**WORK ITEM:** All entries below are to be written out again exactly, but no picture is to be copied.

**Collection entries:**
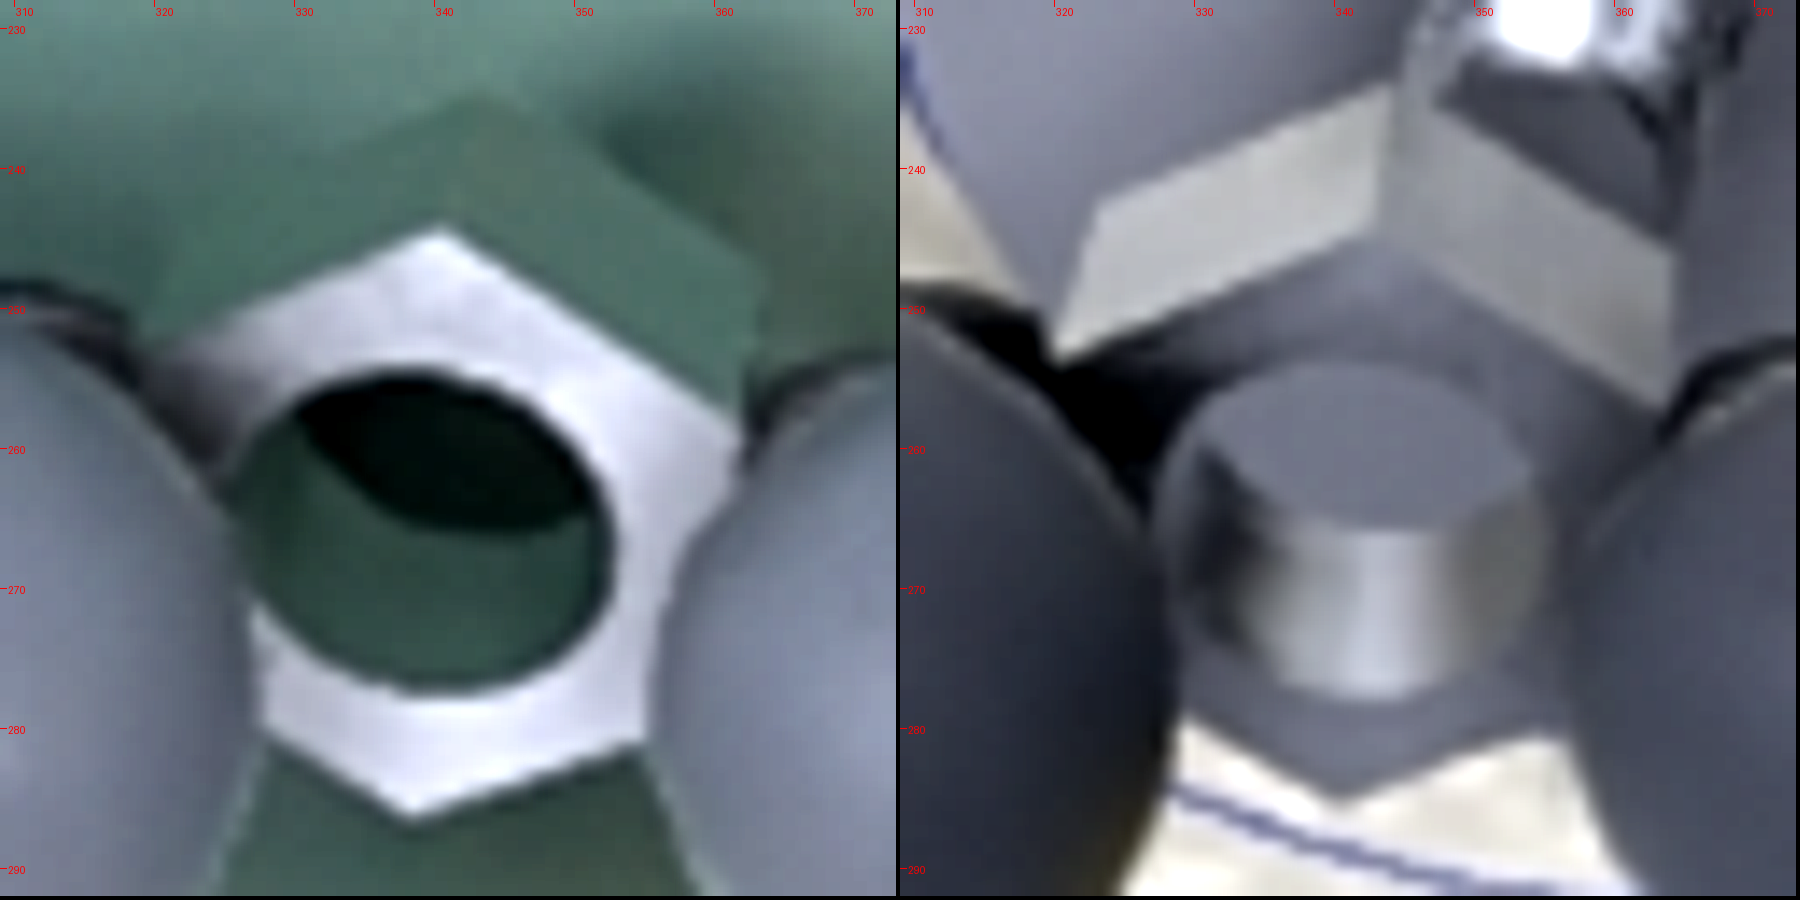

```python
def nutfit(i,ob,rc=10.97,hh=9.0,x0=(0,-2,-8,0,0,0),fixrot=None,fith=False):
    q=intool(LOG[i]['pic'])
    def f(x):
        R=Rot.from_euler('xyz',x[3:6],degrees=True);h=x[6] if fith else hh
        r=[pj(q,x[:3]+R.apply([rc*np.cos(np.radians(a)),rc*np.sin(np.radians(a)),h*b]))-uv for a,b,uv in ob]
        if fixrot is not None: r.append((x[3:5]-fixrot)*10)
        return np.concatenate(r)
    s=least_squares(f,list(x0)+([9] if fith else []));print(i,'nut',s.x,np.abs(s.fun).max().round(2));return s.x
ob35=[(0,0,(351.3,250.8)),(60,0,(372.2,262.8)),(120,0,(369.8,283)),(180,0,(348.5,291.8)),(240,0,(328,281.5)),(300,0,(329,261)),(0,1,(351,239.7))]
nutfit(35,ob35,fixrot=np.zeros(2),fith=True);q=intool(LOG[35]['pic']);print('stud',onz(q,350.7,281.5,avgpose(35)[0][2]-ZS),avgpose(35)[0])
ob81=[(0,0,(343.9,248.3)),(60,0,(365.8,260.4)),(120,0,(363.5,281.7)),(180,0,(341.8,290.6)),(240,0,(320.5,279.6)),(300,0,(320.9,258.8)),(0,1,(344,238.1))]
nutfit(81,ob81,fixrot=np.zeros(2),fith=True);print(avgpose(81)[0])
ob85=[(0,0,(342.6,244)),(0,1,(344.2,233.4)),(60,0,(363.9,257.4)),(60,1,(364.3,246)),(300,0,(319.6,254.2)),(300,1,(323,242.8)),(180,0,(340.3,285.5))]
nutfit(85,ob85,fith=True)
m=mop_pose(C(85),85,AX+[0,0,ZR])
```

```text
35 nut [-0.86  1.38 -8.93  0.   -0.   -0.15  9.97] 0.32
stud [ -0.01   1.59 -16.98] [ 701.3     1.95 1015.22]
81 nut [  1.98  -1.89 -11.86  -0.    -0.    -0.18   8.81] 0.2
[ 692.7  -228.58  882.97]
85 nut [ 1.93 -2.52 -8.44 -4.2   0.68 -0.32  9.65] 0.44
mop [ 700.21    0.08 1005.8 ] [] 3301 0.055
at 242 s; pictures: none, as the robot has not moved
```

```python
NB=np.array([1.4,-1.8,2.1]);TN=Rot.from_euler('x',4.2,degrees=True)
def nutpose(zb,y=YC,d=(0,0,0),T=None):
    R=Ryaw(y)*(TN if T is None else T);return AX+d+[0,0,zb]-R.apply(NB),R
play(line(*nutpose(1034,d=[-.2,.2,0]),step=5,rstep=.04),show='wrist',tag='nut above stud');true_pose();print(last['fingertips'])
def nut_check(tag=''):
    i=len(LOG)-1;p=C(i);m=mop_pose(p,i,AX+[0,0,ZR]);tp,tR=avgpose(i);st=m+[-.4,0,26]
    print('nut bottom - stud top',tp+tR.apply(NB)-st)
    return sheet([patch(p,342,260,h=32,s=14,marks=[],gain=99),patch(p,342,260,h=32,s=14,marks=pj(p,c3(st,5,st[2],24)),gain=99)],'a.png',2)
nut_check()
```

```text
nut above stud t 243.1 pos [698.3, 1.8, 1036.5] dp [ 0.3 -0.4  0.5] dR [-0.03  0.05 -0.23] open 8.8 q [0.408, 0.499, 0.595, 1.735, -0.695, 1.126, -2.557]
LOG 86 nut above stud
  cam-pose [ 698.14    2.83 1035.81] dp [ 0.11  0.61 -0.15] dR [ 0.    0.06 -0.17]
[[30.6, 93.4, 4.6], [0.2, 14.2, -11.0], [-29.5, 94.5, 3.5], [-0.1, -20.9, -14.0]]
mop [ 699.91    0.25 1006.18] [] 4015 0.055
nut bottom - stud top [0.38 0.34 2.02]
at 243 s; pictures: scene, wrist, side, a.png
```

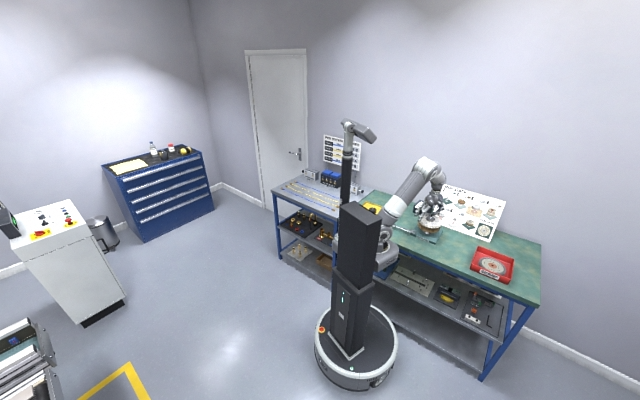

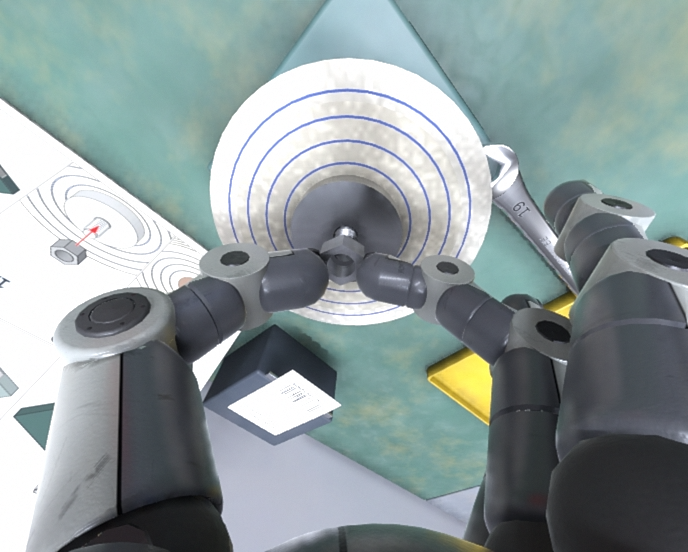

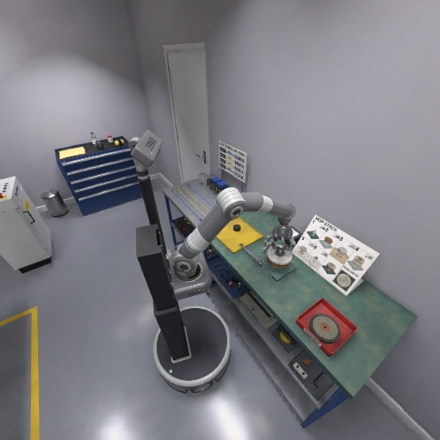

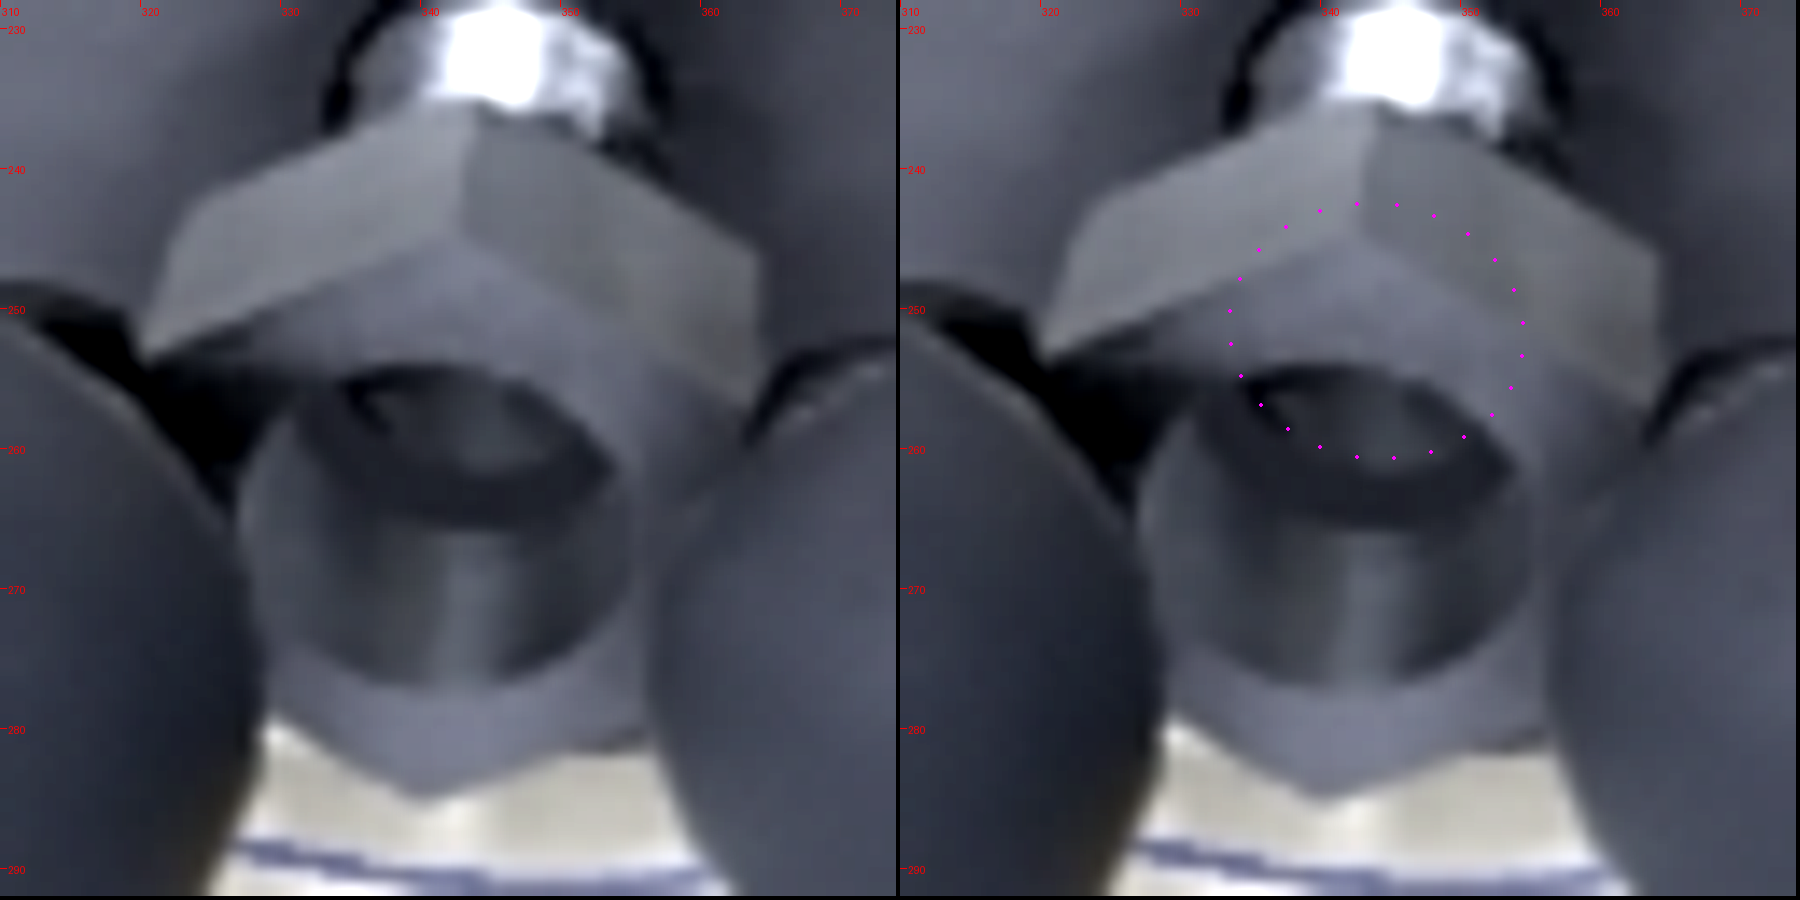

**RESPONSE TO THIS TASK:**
```python
def nutfit(i,ob,rc=10.97,hh=9.0,x0=(0,-2,-8,0,0,0),fixrot=None,fith=False):
    q=intool(LOG[i]['pic'])
    def f(x):
        R=Rot.from_euler('xyz',x[3:6],degrees=True);h=x[6] if fith else hh
        r=[pj(q,x[:3]+R.apply([rc*np.cos(np.radians(a)),rc*np.sin(np.radians(a)),h*b]))-uv for a,b,uv in ob]
        if fixrot is not None: r.append((x[3:5]-fixrot)*10)
        return np.concatenate(r)
    s=least_squares(f,list(x0)+([9] if fith else []));print(i,'nut',s.x,np.abs(s.fun).max().round(2));return s.x
ob35=[(0,0,(351.3,250.8)),(60,0,(372.2,262.8)),(120,0,(369.8,283)),(180,0,(348.5,291.8)),(240,0,(328,281.5)),(300,0,(329,261)),(0,1,(351,239.7))]
nutfit(35,ob35,fixrot=np.zeros(2),fith=True);q=intool(LOG[35]['pic']);print('stud',onz(q,350.7,281.5,avgpose(35)[0][2]-ZS),avgpose(35)[0])
ob81=[(0,0,(343.9,248.3)),(60,0,(365.8,260.4)),(120,0,(363.5,281.7)),(180,0,(341.8,290.6)),(240,0,(320.5,279.6)),(300,0,(320.9,258.8)),(0,1,(344,238.1))]
nutfit(81,ob81,fixrot=np.zeros(2),fith=True);print(avgpose(81)[0])
ob85=[(0,0,(342.6,244)),(0,1,(344.2,233.4)),(60,0,(363.9,257.4)),(60,1,(364.3,246)),(300,0,(319.6,254.2)),(300,1,(323,242.8)),(180,0,(340.3,285.5))]
nutfit(85,ob85,fith=True)
m=mop_pose(C(85),85,AX+[0,0,ZR])
```

```text
35 nut [-0.86  1.38 -8.93  0.   -0.   -0.15  9.97] 0.32
stud [ -0.01   1.59 -16.98] [ 701.3     1.95 1015.22]
81 nut [  1.98  -1.89 -11.86  -0.    -0.    -0.18   8.81] 0.2
[ 692.7  -228.58  882.97]
85 nut [ 1.93 -2.52 -8.44 -4.2   0.68 -0.32  9.65] 0.44
mop [ 700.21    0.08 1005.8 ] [] 3301 0.055
at 242 s; pictures: none, as the robot has not moved
```

```python
NB=np.array([1.4,-1.8,2.1]);TN=Rot.from_euler('x',4.2,degrees=True)
def nutpose(zb,y=YC,d=(0,0,0),T=None):
    R=Ryaw(y)*(TN if T is None else T);return AX+d+[0,0,zb]-R.apply(NB),R
play(line(*nutpose(1034,d=[-.2,.2,0]),step=5,rstep=.04),show='wrist',tag='nut above stud');true_pose();print(last['fingertips'])
def nut_check(tag=''):
    i=len(LOG)-1;p=C(i);m=mop_pose(p,i,AX+[0,0,ZR]);tp,tR=avgpose(i);st=m+[-.4,0,26]
    print('nut bottom - stud top',tp+tR.apply(NB)-st)
    return sheet([patch(p,342,260,h=32,s=14,marks=[],gain=99),patch(p,342,260,h=32,s=14,marks=pj(p,c3(st,5,st[2],24)),gain=99)],'a.png',2)
nut_check()
```

```text
nut above stud t 243.1 pos [698.3, 1.8, 1036.5] dp [ 0.3 -0.4  0.5] dR [-0.03  0.05 -0.23] open 8.8 q [0.408, 0.499, 0.595, 1.735, -0.695, 1.126, -2.557]
LOG 86 nut above stud
  cam-pose [ 698.14    2.83 1035.81] dp [ 0.11  0.61 -0.15] dR [ 0.    0.06 -0.17]
[[30.6, 93.4, 4.6], [0.2, 14.2, -11.0], [-29.5, 94.5, 3.5], [-0.1, -20.9, -14.0]]
mop [ 699.91    0.25 1006.18] [] 4015 0.055
nut bottom - stud top [0.38 0.34 2.02]
at 243 s; pictures: scene, wrist, side, a.png
```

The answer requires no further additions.